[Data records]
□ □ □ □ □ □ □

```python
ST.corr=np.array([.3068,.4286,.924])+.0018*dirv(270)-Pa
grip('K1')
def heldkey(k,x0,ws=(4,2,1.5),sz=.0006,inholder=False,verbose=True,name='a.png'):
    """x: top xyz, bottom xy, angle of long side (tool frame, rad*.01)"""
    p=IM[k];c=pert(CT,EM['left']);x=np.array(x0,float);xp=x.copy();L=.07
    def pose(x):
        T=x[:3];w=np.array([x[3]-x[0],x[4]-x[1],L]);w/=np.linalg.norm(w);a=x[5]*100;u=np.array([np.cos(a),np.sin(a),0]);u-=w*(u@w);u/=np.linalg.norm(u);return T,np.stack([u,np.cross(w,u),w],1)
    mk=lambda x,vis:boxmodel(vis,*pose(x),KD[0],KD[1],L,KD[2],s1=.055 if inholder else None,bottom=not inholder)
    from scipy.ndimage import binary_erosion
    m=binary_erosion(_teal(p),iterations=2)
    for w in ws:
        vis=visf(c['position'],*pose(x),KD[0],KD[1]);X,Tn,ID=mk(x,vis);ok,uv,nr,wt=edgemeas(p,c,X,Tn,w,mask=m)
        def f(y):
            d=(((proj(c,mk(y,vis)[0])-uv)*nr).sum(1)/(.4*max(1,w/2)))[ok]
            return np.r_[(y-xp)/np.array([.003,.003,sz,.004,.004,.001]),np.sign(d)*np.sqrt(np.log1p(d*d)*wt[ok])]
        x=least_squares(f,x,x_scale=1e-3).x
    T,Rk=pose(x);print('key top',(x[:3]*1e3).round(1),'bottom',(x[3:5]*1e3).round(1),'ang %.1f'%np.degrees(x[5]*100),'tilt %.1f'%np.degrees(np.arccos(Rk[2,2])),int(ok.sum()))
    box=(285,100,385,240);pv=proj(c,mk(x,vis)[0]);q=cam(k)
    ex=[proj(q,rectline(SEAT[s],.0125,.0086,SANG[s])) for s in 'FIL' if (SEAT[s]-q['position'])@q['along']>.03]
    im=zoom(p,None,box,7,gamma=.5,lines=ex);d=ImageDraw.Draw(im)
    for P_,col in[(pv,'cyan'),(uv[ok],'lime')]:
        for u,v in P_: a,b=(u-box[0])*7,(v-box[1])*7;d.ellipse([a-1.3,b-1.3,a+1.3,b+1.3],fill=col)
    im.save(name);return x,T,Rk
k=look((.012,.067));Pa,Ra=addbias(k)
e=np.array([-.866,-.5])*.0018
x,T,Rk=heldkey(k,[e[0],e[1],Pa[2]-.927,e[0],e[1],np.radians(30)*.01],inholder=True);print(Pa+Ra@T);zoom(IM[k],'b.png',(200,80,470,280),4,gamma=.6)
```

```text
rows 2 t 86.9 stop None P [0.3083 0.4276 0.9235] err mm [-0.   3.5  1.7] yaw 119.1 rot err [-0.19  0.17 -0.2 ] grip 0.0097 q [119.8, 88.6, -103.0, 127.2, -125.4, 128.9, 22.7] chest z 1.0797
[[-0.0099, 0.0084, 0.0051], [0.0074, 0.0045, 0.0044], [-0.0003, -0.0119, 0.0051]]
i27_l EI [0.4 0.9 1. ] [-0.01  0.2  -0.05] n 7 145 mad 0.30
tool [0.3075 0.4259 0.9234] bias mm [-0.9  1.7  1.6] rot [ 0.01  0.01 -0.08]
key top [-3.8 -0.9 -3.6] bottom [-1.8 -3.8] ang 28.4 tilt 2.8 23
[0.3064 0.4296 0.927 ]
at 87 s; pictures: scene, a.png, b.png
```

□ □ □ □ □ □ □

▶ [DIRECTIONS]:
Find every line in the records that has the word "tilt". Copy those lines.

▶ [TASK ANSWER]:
    T,Rk=pose(x);print('key top',(x[:3]*1e3).round(1),'bottom',(x[3:5]*1e3).round(1),'ang %.1f'%np.degrees(x[5]*100),'tilt %.1f'%np.degrees(np.arccos(Rk[2,2])),int(ok.sum()))
key top [-3.8 -0.9 -3.6] bottom [-1.8 -3.8] ang 28.4 tilt 2.8 23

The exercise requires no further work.